Picsolve International Ltd.
- Formation: 1994; 32 years ago
- Headquarters: Derby, UK
- Services: Imagery capture, distribution and retailing for leisure, theme park and tourist industries
- Website: https://www.picsolve.com/
- Formerly called: Rx Technology Europe Ltd

= Picsolve International =

Image capture and distribution company

Picsolve International Ltd. is a provider of imagery capture, distribution platforms and retailing solutions for the leisure, theme park and tourist industries. Picsolve is based in Derby, UK and has offices in the US, South East Asia and the Middle East. Picsolve was formerly known as Rx Technology Europe Ltd. Picsolve has operations at ~500 sites around the world and employs up to 1,500 staff throughout the year.

== History ==

Rx Technology was founded in 1994 in Derby, UK and later changed its name to Picsolve International Ltd in 2002. The business was acquired by Meridian Equity from its founding owner managers in May 2006. In July 2008 Picsolve was bought by Fidelity Equity Partners in a management buy out worth £33m. The deal included a senior debt package of 13m provided by Royal Bank of Scotland.

===Investment===
In 2012 Picsolve received a £10m investment from private backers to invest in capital and wipe out debt. In November 2013 it was announced that Picsolve had received a US$13m investment from Moonray Investors, part of Fidelity Worldwide Investment.

=== Transition ===
The company entered administration on 4 May 2020 with Deloitte appointed as administrators. The company then merged with Tel Aviv-based AI specialists Pomvom, closing the deal on 19 June 2020.

== Products ==

Picsolve provide a range of photography services to theme parks and leisure attractions including ride photography, walkabout & event photography, ride video, green screen experiences, waterpark photography and digital products. In 2012 Picsolve launched GSX which uses green screen technology to superimpose people into videos.

=== Ride Photography ===

Picsolve installs and operates ride photography on rollercoasters (sometimes referred to as on-ride photography) and rides at more than 350 locations throughout the world. Picsolve technology employs shutterless cameras capable of capturing between 4 and 30 frames per second at 16 megapixel resolution. These cameras have the ability to capture images with an equivalent shutter speed of 1/10,000th second.
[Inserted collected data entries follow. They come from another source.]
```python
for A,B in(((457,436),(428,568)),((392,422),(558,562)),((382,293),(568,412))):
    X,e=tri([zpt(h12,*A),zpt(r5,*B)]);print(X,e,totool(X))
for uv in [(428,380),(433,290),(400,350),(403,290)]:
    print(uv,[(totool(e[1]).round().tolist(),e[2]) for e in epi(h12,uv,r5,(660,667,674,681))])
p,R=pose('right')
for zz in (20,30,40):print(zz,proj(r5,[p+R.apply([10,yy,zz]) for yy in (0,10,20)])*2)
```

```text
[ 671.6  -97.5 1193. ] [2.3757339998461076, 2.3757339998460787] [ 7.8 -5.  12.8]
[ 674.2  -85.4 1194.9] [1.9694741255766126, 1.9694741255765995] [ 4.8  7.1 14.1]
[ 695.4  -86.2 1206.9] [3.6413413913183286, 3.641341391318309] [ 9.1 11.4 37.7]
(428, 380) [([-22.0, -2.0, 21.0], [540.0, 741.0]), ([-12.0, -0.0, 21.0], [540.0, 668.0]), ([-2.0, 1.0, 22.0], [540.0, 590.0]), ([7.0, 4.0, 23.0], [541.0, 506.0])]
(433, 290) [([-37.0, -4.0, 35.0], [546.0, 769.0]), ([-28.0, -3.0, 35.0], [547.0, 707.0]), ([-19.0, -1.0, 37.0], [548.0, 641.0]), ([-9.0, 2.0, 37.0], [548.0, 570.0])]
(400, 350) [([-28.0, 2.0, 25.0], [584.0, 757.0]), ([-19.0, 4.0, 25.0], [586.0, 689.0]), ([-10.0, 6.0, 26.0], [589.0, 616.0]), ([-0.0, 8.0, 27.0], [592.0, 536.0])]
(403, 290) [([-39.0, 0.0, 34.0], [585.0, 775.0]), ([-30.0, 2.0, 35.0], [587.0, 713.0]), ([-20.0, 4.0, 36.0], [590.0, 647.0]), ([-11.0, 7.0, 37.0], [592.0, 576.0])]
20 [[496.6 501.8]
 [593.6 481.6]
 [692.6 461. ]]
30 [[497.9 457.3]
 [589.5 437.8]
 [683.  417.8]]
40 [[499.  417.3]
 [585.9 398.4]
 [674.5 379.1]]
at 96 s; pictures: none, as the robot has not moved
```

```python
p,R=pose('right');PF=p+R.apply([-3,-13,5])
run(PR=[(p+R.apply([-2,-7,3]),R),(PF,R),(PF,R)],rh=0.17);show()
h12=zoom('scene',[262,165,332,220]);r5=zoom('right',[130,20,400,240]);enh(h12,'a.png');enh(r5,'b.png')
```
=== Walkabout & Event Photography ===

Picsolve provide a walkabout photography service at a range of locations including Alton Towers, Atlantic, The Palm and Legoland Windsor
.

=== Ride video ===

Ride videos provide video footage of theme park rides for guests. Picsolve has installations that feature both on-board and off-board footage which are combined to create footage which is sold to guests on DVD.

=== GSX (Green screen experience) ===

Using green screen technology Picsolve are able to provide theme park and attraction visitors with superimposed photos. Pictures are taken against either a green or blue screen and then superimposed to make visitors appear against a different backdrop. In 2012 the GSX system won the IAAPA 2012 Brass Ring Award Best New Product in the Games and Merchandise category.

=== Waterpark Photography ===

Picsolve offer image capture solutions for use with water-based rides.

=== Digital Products ===

Picsolve provide services that allow photos to be accessed online, on mobile and shared across social networks.

== Awards ==

- IAAPA 2012 Brass Ring Award Best New Product in the Games and Merchandise category.